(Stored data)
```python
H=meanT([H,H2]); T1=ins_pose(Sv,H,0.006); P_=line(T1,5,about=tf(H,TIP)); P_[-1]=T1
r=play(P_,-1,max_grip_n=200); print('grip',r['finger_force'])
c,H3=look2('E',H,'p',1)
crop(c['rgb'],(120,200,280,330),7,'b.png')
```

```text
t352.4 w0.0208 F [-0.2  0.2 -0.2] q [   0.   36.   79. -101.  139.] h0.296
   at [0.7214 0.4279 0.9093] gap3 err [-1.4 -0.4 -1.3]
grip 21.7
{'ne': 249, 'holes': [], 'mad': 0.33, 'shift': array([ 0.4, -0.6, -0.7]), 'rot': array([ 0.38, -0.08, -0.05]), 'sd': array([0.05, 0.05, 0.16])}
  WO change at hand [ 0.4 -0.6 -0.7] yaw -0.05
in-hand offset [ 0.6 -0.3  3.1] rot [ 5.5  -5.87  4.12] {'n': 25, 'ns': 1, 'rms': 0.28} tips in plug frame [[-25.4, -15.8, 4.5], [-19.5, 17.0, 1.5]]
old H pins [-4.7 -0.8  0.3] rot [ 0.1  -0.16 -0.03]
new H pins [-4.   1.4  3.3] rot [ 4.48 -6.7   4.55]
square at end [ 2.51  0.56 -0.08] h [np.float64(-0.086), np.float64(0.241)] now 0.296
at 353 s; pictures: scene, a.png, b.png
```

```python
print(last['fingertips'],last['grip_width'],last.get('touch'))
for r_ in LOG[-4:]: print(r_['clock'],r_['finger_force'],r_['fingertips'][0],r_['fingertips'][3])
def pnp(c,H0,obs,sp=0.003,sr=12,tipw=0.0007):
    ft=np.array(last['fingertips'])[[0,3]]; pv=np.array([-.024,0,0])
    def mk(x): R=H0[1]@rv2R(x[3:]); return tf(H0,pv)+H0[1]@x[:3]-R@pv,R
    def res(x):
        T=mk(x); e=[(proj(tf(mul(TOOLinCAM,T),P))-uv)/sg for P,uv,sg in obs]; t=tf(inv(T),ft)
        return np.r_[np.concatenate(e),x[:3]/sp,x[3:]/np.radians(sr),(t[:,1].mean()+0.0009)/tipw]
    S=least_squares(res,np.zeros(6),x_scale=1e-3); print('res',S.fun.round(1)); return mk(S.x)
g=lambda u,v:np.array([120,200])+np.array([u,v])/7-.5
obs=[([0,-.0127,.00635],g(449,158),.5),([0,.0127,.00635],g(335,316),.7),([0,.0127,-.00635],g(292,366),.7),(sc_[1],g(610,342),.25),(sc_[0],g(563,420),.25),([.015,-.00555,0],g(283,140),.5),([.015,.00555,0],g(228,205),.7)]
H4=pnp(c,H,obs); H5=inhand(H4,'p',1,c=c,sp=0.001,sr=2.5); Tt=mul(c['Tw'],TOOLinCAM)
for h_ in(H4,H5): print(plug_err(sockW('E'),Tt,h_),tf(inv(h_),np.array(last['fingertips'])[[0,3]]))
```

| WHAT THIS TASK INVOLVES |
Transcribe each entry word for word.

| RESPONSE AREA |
```python
H=meanT([H,H2]); T1=ins_pose(Sv,H,0.006); P_=line(T1,5,about=tf(H,TIP)); P_[-1]=T1
r=play(P_,-1,max_grip_n=200); print('grip',r['finger_force'])
c,H3=look2('E',H,'p',1)
crop(c['rgb'],(120,200,280,330),7,'b.png')
```

```text
t352.4 w0.0208 F [-0.2  0.2 -0.2] q [   0.   36.   79. -101.  139.] h0.296
   at [0.7214 0.4279 0.9093] gap3 err [-1.4 -0.4 -1.3]
grip 21.7
{'ne': 249, 'holes': [], 'mad': 0.33, 'shift': array([ 0.4, -0.6, -0.7]), 'rot': array([ 0.38, -0.08, -0.05]), 'sd': array([0.05, 0.05, 0.16])}
  WO change at hand [ 0.4 -0.6 -0.7] yaw -0.05
in-hand offset [ 0.6 -0.3  3.1] rot [ 5.5  -5.87  4.12] {'n': 25, 'ns': 1, 'rms': 0.28} tips in plug frame [[-25.4, -15.8, 4.5], [-19.5, 17.0, 1.5]]
old H pins [-4.7 -0.8  0.3] rot [ 0.1  -0.16 -0.03]
new H pins [-4.   1.4  3.3] rot [ 4.48 -6.7   4.55]
square at end [ 2.51  0.56 -0.08] h [np.float64(-0.086), np.float64(0.241)] now 0.296
at 353 s; pictures: scene, a.png, b.png
```

```python
print(last['fingertips'],last['grip_width'],last.get('touch'))
for r_ in LOG[-4:]: print(r_['clock'],r_['finger_force'],r_['fingertips'][0],r_['fingertips'][3])
def pnp(c,H0,obs,sp=0.003,sr=12,tipw=0.0007):
    ft=np.array(last['fingertips'])[[0,3]]; pv=np.array([-.024,0,0])
    def mk(x): R=H0[1]@rv2R(x[3:]); return tf(H0,pv)+H0[1]@x[:3]-R@pv,R
    def res(x):
        T=mk(x); e=[(proj(tf(mul(TOOLinCAM,T),P))-uv)/sg for P,uv,sg in obs]; t=tf(inv(T),ft)
        return np.r_[np.concatenate(e),x[:3]/sp,x[3:]/np.radians(sr),(t[:,1].mean()+0.0009)/tipw]
    S=least_squares(res,np.zeros(6),x_scale=1e-3); print('res',S.fun.round(1)); return mk(S.x)
g=lambda u,v:np.array([120,200])+np.array([u,v])/7-.5
obs=[([0,-.0127,.00635],g(449,158),.5),([0,.0127,.00635],g(335,316),.7),([0,.0127,-.00635],g(292,366),.7),(sc_[1],g(610,342),.25),(sc_[0],g(563,420),.25),([.015,-.00555,0],g(283,140),.5),([.015,.00555,0],g(228,205),.7)]
H4=pnp(c,H,obs); H5=inhand(H4,'p',1,c=c,sp=0.001,sr=2.5); Tt=mul(c['Tw'],TOOLinCAM)
for h_ in(H4,H5): print(plug_err(sockW('E'),Tt,h_),tf(inv(h_),np.array(last['fingertips'])[[0,3]]))
```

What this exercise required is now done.